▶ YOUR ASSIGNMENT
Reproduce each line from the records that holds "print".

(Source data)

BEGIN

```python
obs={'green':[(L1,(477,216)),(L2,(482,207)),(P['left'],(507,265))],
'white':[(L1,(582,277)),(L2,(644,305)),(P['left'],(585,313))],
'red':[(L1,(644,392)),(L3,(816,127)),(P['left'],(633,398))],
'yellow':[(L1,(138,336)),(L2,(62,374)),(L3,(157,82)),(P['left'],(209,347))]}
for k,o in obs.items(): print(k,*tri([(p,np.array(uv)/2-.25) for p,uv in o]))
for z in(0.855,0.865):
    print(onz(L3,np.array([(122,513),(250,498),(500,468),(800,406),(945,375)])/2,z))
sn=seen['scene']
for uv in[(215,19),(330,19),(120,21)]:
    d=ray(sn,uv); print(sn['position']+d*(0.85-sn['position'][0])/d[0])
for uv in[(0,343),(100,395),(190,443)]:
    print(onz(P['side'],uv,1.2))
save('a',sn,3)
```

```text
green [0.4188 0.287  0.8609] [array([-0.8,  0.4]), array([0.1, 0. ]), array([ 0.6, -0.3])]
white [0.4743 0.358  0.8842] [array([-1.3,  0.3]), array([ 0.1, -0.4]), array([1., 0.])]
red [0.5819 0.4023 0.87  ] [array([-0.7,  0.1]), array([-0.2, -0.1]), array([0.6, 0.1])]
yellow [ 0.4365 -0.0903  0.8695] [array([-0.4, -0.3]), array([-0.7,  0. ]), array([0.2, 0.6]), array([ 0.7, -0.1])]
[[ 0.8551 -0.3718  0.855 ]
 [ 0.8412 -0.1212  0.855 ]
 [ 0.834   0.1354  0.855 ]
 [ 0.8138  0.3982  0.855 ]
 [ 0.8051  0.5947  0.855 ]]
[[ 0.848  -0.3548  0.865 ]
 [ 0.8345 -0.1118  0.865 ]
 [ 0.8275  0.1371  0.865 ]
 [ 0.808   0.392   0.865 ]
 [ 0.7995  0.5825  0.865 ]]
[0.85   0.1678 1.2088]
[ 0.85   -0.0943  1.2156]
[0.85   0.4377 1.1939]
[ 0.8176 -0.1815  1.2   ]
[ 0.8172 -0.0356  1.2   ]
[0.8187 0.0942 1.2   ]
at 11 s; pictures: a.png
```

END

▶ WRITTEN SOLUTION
for k,o in obs.items(): print(k,*tri([(p,np.array(uv)/2-.25) for p,uv in o]))
    print(onz(L3,np.array([(122,513),(250,498),(500,468),(800,406),(945,375)])/2,z))
    d=ray(sn,uv); print(sn['position']+d*(0.85-sn['position'][0])/d[0])
    print(onz(P['side'],uv,1.2))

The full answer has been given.